Il raduno del Milan: contro la caccia alle streghe

di Max Bambara –

Animo ragazzi! Quella che sta per iniziare ufficialmente lunedì prossimo è una delle stagioni più difficili, complicate e delicate della nostra storia. C’è un’ombra di pallida incertezza che copre tutto ciò che concerne il Milan. Non sappiamo ancora se potremo giocare l’Europa League conquistata sul campo, se l’attuale proprietà sarà ancora la stessa fra qualche giorno, e non siamo in grado di capire se la società, stretta nella morsa fra vincoli di bilancio e problematiche di altro genere, riuscirà nel dichiarato intento di portare all’allenatore del Milan i tre rinforzi richiesti.

Tutto è avvolto nel dubbio. Ed è in situazioni del genere però che bisogna trovare la forza per sbandierare con orgoglio tutto il proprio amore rossonero. Questo è il momento di farlo. Adesso e senza riserve. Qualche anno fa (all’inizio degli anni 2000), ricordo una campagna abbonamenti del Milan in cui campeggiava la scritta “e tu perché sei rossonero?”. Una delle risposte più belle appariva accanto al viso di Paolo Maldini: “è la mia casa, lo è sempre stata, lo sarà sempre”. Mi è capitato proprio oggi di ripensare a quella campagna abbonamenti e credo che proprio a quella bellissima domanda dobbiamo fare riferimento ed iniziare a dare risposte vere.

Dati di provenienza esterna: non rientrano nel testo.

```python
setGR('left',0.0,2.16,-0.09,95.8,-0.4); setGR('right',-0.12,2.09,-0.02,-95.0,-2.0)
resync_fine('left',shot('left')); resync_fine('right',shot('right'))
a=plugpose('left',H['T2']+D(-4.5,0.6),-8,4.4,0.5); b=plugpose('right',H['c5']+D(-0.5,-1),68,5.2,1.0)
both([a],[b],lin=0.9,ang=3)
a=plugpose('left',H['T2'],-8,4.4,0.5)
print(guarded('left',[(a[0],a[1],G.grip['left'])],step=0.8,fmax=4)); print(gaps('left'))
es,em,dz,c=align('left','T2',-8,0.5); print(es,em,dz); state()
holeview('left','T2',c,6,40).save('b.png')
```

Perché noi rossoneri abbiamo certamente mille difetti, ma siamo appassionati in maniera unica. Ed allora questo è il momento di mettere sul tavolo la nostra passione e di stare senza dubbi al fianco del nostro Milan. Tante volte in passato è stato il Milan a cullare le nostre paure con le sue cavalcate regali ed i suoi sogni di mercato. Oggi invece tocca a noi esserci, perché per tanti di noi il Milan non è soltanto un pezzo dell’anima. Probabilmente è la parte migliore di noi, quella che ci fa tornare bambini e che ci sa esaltare come nulla al mondo.

Noi, del Milan, amiamo ogni cosa ed anche quando siamo profondamente arrabbiati e delusi, il Milan non ce lo deve toccare nessuno. Possiamo criticare i giocatori, i dirigenti, gli allenatori, i proprietari. Ma il Milan è un pezzo della nostra carne, un figlio, un fratello, un padre col quale possiamo anche litigare ma mai, mai, possiamo consentire agli altri di toccare o di usare.

Può andar bene tutto, ma vedere che in troppi usano arbitrariamente il nostro Milan ci fa davvero diventare neri. Il vaso è traboccato qualche giorno fa. L’amministratore delegato del Milan fa una dichiarazione normalissima in cui parla da AD del club e spiega che al Milan i soldi per la gestione ordinaria arrivano e questa è la cosa che più conta. In pochi minuti, una pletora di penne illuminate nascoste dietro account senza nome, hanno ben pensato di trasformare una frase positiva in un ricettacolo di cattivi pensieri, in covi di presunte illegalità, in becerume da quattro soldi.

A questo clima da caccia alle streghe medievale mi riferisco quando parlo di Milan da amare e da difendere da chi il Milan sa solo usarlo. Mai come in questa stagione il Milan ha bisogno di noi. Mai come adesso siamo tesi e vogliosi di ascoltare le parole di Rino Gattuso lunedì pomeriggio al raduno della squadra. Perché in Rino ci riconosciamo e sappiamo che la garanzia su questa stagione è lui, la sua faccia pulita, la sua onestà dialettica, la sua sportività. Lunedì inizia un’altra stagione quindi. Una delle più difficili. Comunque vada noi saremo lì, al fianco della nostra passione, della bandiera che tanto amiamo. Tutto può succedere, ma la certezza è che i milanisti saranno al fianco di quella cosa sacra che è a tinte rossonere. Non lo facciamo per dovere, ma semplicemente perché non potremmo immaginare di non farlo. Coraggio e sempre forza Milan!